Выбрать главу

И чудо произошло! Группа всадников проскакала мимо, не сбавляя хода, и чувство опасности где-то внутри стало исчезать с каждым метром их отдаления. Андрей боролся с желанием посмотреть им вслед, когда они проезжали ворота, и боковым зрением отметил, что один из двух золотых рыцарей приподнялся в седле и окинул взглядом толпу. Может быть, он надеялся где-то здесь обнаружить врага — настолько многолетние битвы сделали его осторожным; и Андрей обязан сейчас самым банальным обстоятельствам, а именно тому, что пожар лишил его длинных волос и ощутимо повредил одежду. Со своим почти голым черепом, облаченный в странное платье, напоминающее восточное, которым снабдил его Круша, он выглядел так, что, пожалуй, даже Фредерик не сразу разглядел бы его в таком человеческом месиве.
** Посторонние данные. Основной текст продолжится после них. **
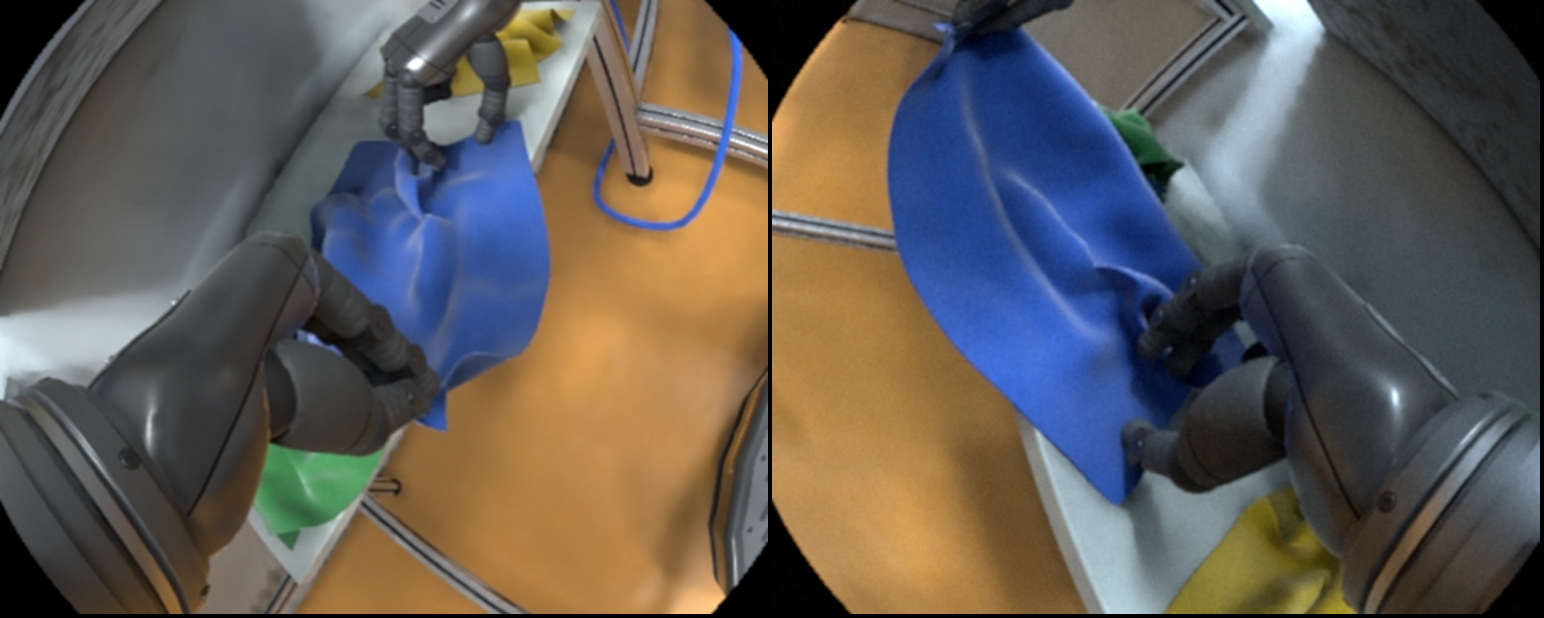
Деляну постарался бесшумно вздохнуть, когда всадники проехали ворота и стали снаружи рассекать толпу — правда, немного медленнее, чем раньше, но, принимая во внимание, как была переполнена дорога, все равно слишком быстро. Пока они не достигнут цели, появится еще много синяков и переломанных ребер, если не чего-нибудь похуже.
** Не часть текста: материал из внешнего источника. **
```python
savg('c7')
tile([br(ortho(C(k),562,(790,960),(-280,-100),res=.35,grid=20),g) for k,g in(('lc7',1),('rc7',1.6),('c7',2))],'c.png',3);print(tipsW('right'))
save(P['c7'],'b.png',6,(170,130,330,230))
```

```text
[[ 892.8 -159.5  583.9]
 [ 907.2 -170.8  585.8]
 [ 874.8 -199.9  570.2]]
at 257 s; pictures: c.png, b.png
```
— Кто это? — спросил Андрей.

Стражник несколько секунд смотрел, прищурив глаза, им вслед, прежде чем ответил на вопрос.

— Лейб-гвардия герцога, — сказал он, — вместе с этим проклятым попом!
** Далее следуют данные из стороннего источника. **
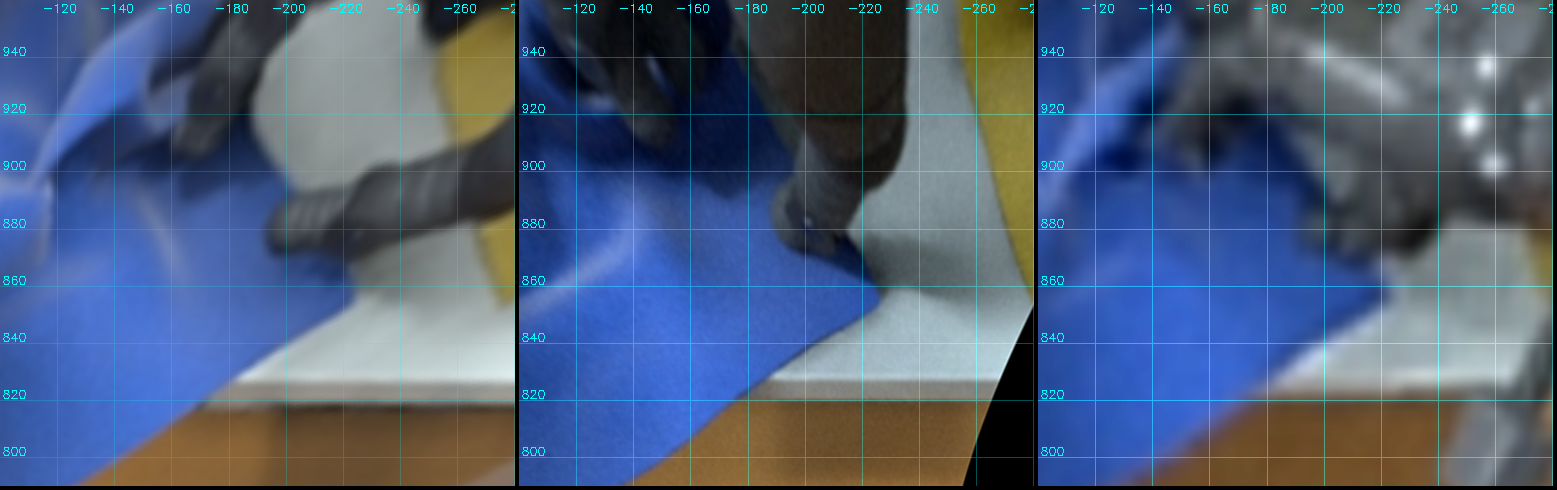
Андрей поглядел на него и вопросительно, и удивленно. Всадник в пурпурной мантии и есть отец Доменикус? Он представлял его себе совсем другим — старше и крупнее, особенно по рассказам Фредерика о событиях в долине Борсы, — ожидал встретить старого свирепого церковного сановника, но спутнику золотых рыцарей было не больше тридцати пяти, у него была стройная крепкая фигура и — лицо воина — жесткое, но не отталкивающее.

— Вы не любите… Церковь? — спросил он и, не договорив до конца, понял, что снова совершил ошибку.

Теперь в глазах стража читалось недоверие.

Но это был лишь краткий миг, после чего солдат покачал головой и сказал:

— Да нет. Но я был бы рад, если бы этот инквизитор сидел у себя. С тех пор как он и три его странных спутника появились в городе… — оборвал он сам себя, как будто только теперь понял, что беседует с совершенно чужим человеком, о котором не знает ровным счетом ничего, не знает даже, тот ли он, за кого себя выдает. — А теперь исчезни, — велел он. — У меня дела. Тебе надо поторопиться, если хочешь вовремя попасть к «Одноглазому медведю».

Андрей поблагодарил кивком головы и поспешил обратно к Фредерику. Он нашел мальчика не там, где они расстались. Рыцари оставили следы на своем пути: Деляну видел бледных от страха мужчин и женщин, потиравших ушибы. В том месте, где должен был стоять Фредерик, старик с искаженным от боли лицом держался за лодыжку, по всей видимости разбитую.

Лицо Андрея потемнело от гнева. Даже если кость срастется и старик не станет калекой, вполне вероятно, что зимой он умрет от голода или замерзнет, не заработав на хлеб. Что же это за люди, спрашивал себя Андрей, так поступающие с другими? И сам отвечал: такие же, как те, что сожгли дом с дюжиной ни в чем не повинных людей, чтобы только убить одного мужчину и мальчика.

Деляну озирался по сторонам в поисках Фредерика. Он же строго наказал ему не двигаться с места, однако именно это мальчишка, видимо, и сделал.

Андрей уже начал сердиться, но тут Фредерик выскочил из переулка, находившегося рядом, всего в нескольких шагах. Он был бледен и бурно жестикулировал.

— Андрей! — крикнул он. — Я видел их! Они были тут, и…

— Знаю, — перебил его Деляну, бросив предостерегающий взгляд. — Не так громко!

— Нет, ты не понимаешь! — Фредерик стал говорить немного тише, но не менее возбужденно. — Я не про золотых рыцарей! С ними был человек! Это…

— Отец Доменикус.

Фредерик смутился:

— Откуда ты знаешь?

— Мне сказал солдат у ворот, — объяснил Андрей. — Но я думаю, что и сам бы сообразил.

Движением руки он попросил Фредерика, который собирался что-то сказать, помолчать.

— И еще он объяснил, как пройти к «Одноглазому медведю». Это довольно далеко. Нам надо поторопиться. Круша будет недоволен, если мы опоздаем.

Реакция Фредерика испугала его. В глазах мальчика сверкнуло упрямство, которое на краткий миг превратилось в самую настоящую ненависть, и не к кому-нибудь, а именно к Андрею, и потому только, что он отверг его идеи.